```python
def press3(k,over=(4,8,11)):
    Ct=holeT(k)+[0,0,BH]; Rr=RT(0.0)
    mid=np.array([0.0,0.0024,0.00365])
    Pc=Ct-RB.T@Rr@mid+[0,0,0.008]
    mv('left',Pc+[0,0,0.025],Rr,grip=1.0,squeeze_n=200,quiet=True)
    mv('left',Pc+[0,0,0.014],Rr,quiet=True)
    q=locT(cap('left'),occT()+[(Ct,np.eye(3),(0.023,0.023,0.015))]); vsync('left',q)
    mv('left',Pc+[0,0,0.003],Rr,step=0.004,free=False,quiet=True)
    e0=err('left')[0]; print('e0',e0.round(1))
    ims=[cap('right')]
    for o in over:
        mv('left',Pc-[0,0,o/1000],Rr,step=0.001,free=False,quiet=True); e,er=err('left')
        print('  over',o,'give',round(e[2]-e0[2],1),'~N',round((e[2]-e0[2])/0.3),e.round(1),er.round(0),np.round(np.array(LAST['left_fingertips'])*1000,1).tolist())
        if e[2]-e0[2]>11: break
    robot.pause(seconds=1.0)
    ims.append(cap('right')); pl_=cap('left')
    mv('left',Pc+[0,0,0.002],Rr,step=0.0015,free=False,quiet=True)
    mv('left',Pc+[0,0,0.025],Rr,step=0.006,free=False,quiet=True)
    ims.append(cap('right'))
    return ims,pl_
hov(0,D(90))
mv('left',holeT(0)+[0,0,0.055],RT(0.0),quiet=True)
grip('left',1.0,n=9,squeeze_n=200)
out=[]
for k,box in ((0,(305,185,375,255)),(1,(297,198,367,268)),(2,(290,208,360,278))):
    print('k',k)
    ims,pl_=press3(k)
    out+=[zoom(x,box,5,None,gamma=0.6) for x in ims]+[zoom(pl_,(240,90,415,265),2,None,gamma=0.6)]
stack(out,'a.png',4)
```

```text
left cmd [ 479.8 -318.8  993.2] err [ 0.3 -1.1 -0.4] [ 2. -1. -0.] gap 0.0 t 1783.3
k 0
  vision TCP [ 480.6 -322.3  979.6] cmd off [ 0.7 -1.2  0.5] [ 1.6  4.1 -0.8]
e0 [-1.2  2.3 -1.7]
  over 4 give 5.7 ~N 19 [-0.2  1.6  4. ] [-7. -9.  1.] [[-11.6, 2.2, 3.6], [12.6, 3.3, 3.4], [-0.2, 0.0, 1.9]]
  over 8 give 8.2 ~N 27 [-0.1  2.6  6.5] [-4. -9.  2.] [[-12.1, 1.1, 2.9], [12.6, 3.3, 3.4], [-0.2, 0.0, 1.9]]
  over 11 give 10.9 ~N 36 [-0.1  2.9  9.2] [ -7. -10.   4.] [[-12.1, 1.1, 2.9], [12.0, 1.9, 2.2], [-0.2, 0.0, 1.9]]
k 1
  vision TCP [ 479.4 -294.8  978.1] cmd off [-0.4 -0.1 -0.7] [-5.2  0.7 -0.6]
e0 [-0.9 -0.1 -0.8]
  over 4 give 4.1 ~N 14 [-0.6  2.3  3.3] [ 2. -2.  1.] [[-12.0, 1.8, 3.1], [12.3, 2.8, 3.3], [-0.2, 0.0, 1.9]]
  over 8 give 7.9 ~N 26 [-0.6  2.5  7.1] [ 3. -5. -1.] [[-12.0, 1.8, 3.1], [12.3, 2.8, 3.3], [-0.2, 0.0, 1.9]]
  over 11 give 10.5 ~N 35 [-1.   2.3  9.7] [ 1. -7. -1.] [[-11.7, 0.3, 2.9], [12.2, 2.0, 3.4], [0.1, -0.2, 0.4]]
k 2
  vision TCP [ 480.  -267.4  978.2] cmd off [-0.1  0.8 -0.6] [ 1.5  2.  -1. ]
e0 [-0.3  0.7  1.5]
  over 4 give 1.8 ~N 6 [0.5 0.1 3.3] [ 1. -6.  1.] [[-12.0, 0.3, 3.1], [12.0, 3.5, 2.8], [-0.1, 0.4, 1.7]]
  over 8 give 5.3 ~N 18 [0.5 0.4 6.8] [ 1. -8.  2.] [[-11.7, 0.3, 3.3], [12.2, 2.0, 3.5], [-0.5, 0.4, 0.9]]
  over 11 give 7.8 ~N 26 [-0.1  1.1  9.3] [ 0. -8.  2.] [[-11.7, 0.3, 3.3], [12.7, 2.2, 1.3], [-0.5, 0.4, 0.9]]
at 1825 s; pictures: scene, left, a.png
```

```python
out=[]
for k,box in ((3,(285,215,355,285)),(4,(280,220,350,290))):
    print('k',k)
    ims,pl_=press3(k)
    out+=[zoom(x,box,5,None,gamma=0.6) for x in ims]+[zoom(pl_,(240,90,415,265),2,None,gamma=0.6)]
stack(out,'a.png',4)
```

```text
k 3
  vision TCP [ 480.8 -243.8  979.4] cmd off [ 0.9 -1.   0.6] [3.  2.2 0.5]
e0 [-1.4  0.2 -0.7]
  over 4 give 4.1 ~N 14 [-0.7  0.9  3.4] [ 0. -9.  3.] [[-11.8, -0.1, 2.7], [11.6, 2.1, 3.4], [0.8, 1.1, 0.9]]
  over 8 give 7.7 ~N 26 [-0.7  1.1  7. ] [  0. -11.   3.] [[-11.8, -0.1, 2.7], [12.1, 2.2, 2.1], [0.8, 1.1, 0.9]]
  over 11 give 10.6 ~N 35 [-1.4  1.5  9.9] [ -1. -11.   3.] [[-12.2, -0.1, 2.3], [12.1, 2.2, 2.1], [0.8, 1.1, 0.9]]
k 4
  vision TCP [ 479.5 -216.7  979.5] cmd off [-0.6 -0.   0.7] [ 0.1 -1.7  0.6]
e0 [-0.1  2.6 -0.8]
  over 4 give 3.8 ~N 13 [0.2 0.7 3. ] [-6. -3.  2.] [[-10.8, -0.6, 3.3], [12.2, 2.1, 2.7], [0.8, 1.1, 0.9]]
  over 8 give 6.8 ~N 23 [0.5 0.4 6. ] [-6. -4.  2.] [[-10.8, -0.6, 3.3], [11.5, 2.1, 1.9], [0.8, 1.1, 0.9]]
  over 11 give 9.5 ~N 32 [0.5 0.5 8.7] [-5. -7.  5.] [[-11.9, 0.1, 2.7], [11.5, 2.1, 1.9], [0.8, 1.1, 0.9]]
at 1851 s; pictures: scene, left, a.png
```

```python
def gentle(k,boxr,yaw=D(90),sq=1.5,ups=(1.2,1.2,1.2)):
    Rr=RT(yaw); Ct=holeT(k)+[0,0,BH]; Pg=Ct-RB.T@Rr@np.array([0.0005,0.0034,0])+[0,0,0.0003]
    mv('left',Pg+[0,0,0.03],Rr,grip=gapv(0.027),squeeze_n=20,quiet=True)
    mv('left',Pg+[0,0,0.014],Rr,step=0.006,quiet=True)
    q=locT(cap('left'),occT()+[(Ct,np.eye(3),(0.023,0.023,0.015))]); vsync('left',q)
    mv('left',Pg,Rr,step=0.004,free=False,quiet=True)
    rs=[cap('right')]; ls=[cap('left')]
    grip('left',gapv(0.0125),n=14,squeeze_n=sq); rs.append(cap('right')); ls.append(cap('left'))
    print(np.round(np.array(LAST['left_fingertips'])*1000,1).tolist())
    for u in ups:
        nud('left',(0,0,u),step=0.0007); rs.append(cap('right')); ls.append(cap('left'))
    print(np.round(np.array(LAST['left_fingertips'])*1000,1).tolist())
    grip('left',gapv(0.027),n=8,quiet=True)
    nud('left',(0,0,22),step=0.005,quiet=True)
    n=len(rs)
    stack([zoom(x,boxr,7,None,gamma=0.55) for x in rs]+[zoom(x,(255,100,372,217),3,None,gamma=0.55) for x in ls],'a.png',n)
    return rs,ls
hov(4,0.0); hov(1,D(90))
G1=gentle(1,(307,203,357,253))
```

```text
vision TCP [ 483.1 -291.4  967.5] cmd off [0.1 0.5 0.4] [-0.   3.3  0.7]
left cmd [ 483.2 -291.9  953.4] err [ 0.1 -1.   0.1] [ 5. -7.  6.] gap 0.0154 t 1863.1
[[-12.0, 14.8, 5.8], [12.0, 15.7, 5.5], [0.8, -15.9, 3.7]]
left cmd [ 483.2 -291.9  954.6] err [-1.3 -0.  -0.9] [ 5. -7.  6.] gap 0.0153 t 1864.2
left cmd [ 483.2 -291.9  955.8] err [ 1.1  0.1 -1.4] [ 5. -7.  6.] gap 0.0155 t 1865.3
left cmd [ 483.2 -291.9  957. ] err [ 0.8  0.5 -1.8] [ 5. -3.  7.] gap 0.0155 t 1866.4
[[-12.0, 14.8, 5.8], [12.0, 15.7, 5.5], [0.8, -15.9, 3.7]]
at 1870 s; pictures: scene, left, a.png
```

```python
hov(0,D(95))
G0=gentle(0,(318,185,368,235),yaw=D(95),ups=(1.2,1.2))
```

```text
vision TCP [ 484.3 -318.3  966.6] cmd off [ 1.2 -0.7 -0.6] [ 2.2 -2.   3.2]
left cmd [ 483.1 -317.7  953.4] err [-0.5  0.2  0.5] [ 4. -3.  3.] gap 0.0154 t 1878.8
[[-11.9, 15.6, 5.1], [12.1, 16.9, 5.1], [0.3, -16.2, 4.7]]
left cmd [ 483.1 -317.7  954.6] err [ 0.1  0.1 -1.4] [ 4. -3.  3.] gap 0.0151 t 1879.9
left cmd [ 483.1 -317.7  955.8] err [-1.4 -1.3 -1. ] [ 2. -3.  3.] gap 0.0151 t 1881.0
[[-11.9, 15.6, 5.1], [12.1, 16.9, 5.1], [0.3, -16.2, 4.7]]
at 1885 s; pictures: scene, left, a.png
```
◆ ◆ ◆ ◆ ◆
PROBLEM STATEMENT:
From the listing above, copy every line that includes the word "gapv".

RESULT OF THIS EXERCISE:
    mv('left',Pg+[0,0,0.03],Rr,grip=gapv(0.027),squeeze_n=20,quiet=True)
    grip('left',gapv(0.0125),n=14,squeeze_n=sq); rs.append(cap('right')); ls.append(cap('left'))
    grip('left',gapv(0.027),n=8,quiet=True)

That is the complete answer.